Imparfait et passé simple dans un récit : repérer la bascule
La difficulté réelle de l’imparfait n’est pas sa conjugaison, mais le moment où l’on bascule vers le passé simple dans un même texte. En espagnol, le pretérito indefinido (passé simple) fait avancer l’action, tandis que l’imparfait pose le décor.
Reprenons l’histoire des grands-parents et ajoutons un événement :
Jugábamos en el jardín cuando, de repente, llegó una tormenta. Todos corrimos dentro de la casa.
Jugábamos (imparfait) décrit l’action en cours. Llegó et corrimos (passé simple) sont des actions ponctuelles qui interrompent la scène. C’est cette alternance qui donne du relief au récit.
Lire des histoires où les deux temps coexistent entraîne le réflexe de distinction, bien plus que des règles abstraites sur « action terminée » contre « action en cours ».

Mettre en place un rituel de lecture en espagnol
Pour que la méthode fonctionne, on a besoin de régularité. Un texte court par jour, lu à voix haute, suffit à renforcer les automatismes. La fiction interactive et les récits courts en langue cible ont montré leur intérêt pour l’apprentissage guidé, notamment pour passer de l’écoute à la production orale autonome.

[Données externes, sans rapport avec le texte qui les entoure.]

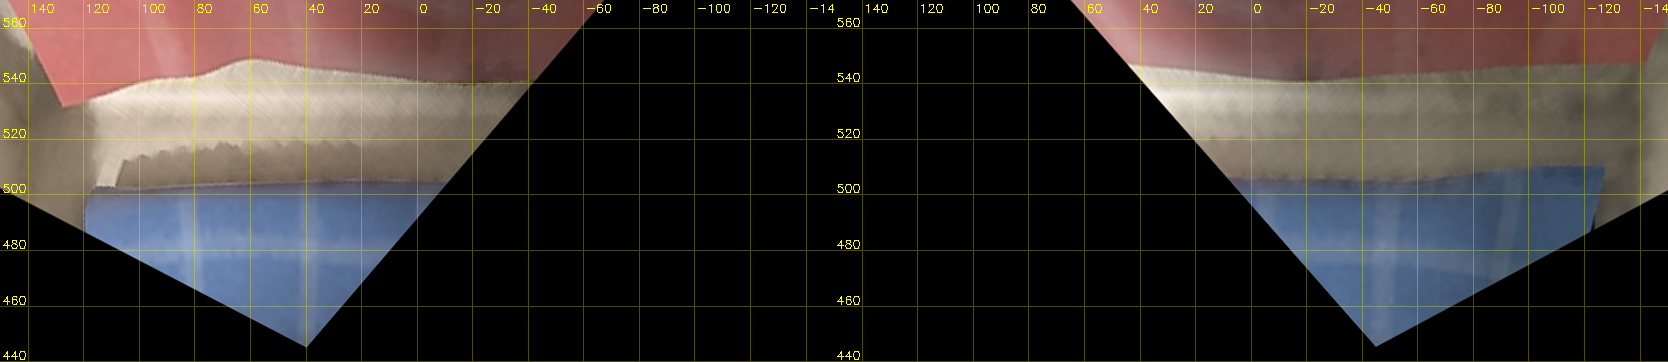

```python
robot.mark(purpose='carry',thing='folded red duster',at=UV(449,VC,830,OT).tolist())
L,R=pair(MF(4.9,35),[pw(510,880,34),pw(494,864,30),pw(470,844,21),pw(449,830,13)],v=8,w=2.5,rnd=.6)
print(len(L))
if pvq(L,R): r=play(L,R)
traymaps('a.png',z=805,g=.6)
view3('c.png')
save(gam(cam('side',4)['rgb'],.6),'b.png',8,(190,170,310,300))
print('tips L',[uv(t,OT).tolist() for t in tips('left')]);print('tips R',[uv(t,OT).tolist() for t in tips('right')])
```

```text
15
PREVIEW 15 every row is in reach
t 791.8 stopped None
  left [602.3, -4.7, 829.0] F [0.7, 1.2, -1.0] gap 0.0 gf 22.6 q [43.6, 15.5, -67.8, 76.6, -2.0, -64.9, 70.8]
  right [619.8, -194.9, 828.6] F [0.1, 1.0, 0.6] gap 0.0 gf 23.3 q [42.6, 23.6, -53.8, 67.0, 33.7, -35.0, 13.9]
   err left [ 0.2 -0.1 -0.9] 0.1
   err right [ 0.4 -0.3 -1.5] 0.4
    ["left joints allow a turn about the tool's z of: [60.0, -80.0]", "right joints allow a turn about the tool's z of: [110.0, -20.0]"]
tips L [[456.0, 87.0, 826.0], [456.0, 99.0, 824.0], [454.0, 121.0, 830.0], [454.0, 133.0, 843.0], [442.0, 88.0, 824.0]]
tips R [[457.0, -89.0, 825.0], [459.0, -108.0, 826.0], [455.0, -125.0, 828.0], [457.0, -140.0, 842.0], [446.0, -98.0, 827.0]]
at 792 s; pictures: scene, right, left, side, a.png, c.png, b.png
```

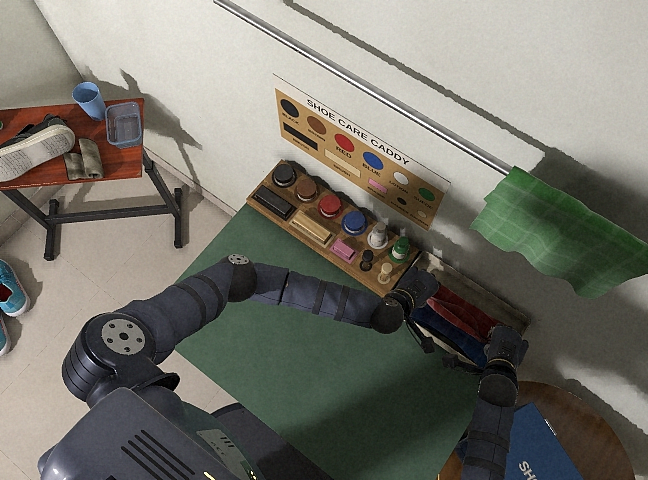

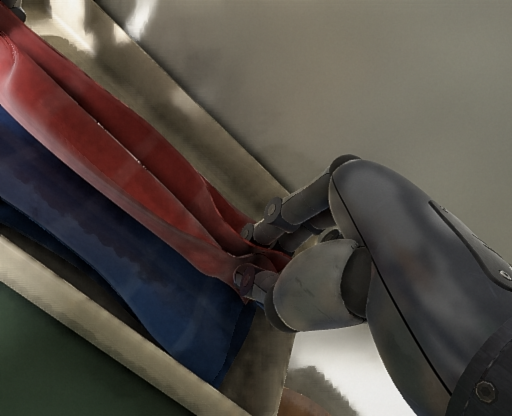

Quelques pistes concrètes pour intégrer ce rituel :
- Écrire trois phrases chaque soir décrivant sa journée passée, entièrement à l’imparfait (Hoy hacía calor. Trabajaba en casa. Mi gato dormía en el sofá.)

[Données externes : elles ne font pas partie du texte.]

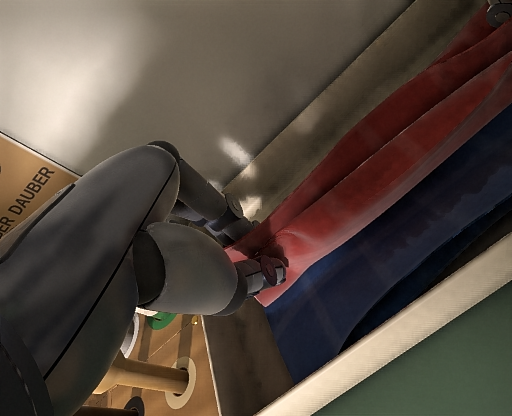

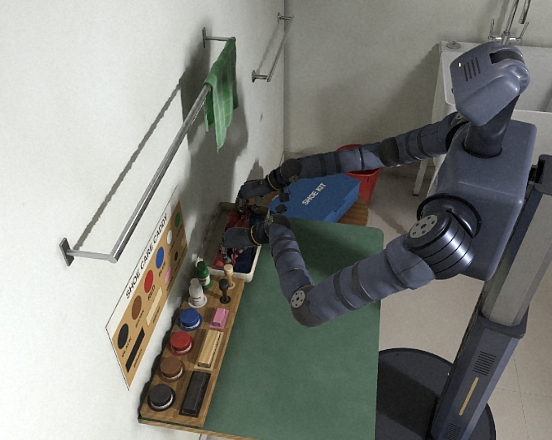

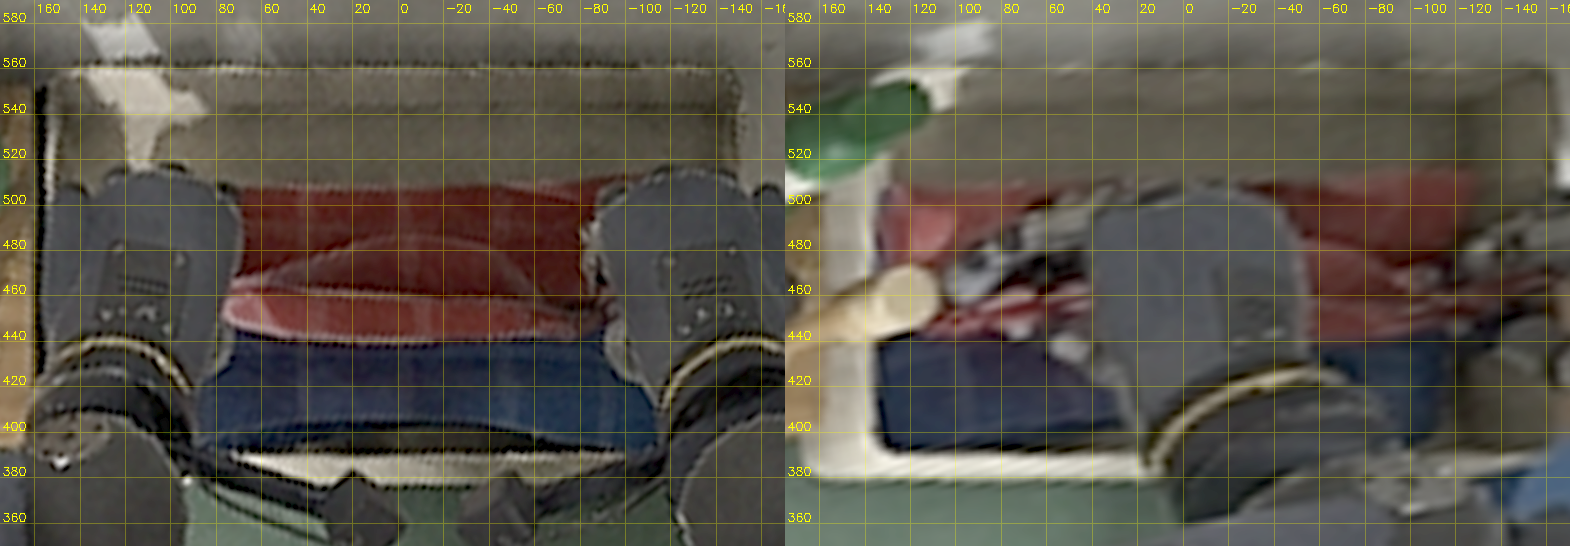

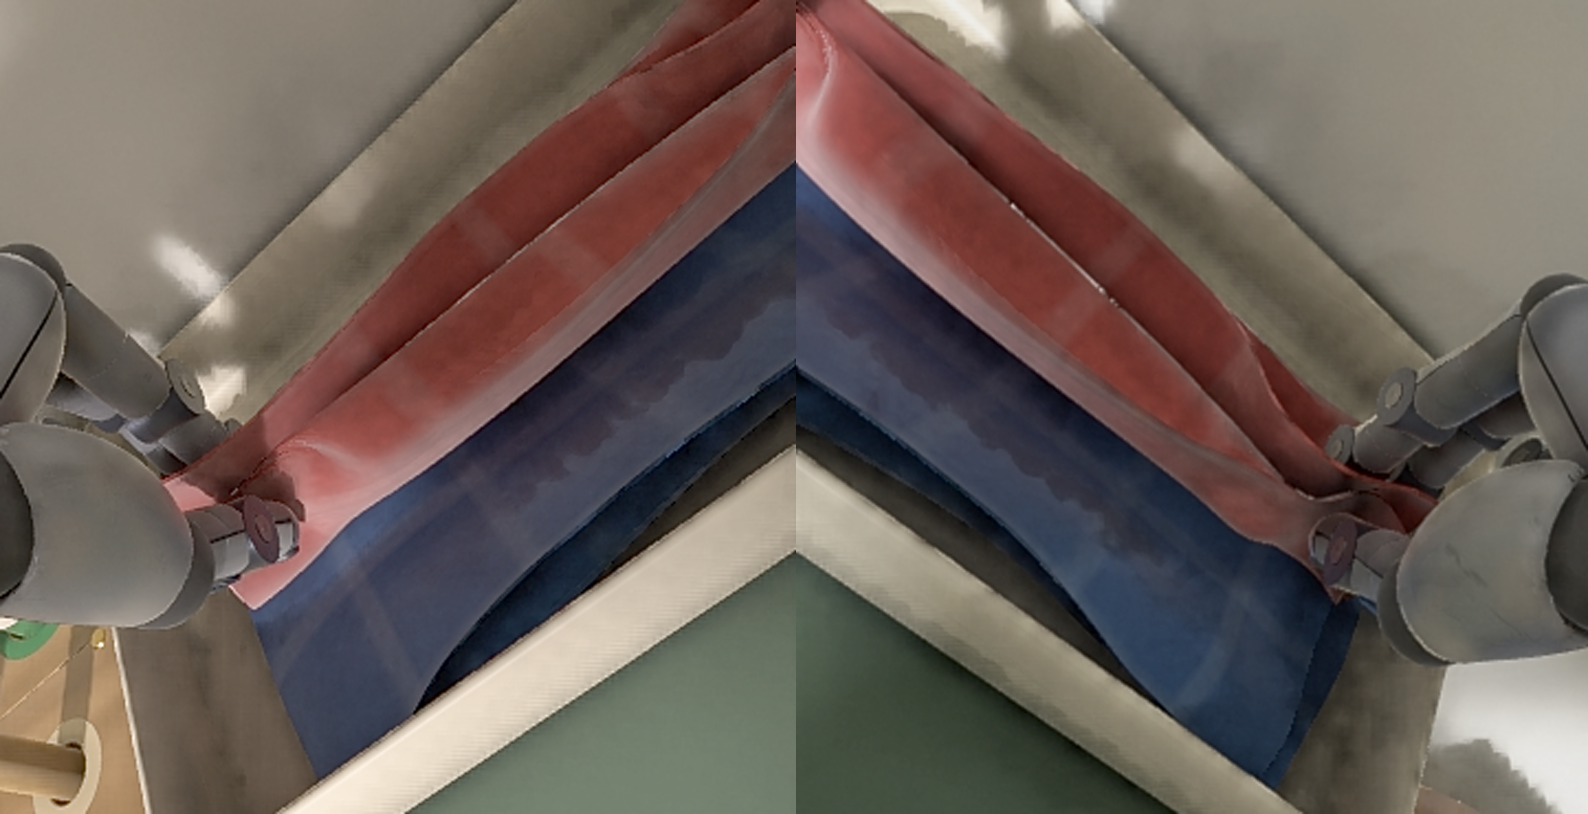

- Lire un micro-récit en espagnol et souligner chaque verbe à l’imparfait pour vérifier qu’on les identifie tous
- Réécrire un souvenir d’enfance en espagnol, en se limitant aux verbes réguliers dans un premier temps, puis en ajoutant ser, ir et ver
- Raconter le même souvenir à voix haute, sans support écrit, pour tester si les terminaisons viennent naturellement
Les retours varient d’un apprenant à l’autre sur le nombre de répétitions nécessaires, mais la régularité compte davantage que la durée de chaque session. Dix minutes quotidiennes avec un texte narratif ancrent mieux les formes verbales qu’une heure de tableaux de conjugaison le dimanche soir.
L’imparfait espagnol n’a que trois verbes irréguliers et deux jeux de terminaisons. Ce qui manque à la plupart des apprenants, ce n’est pas la règle, c’est un terrain concret pour la pratiquer. Une histoire, même de cinq phrases, fournit ce terrain.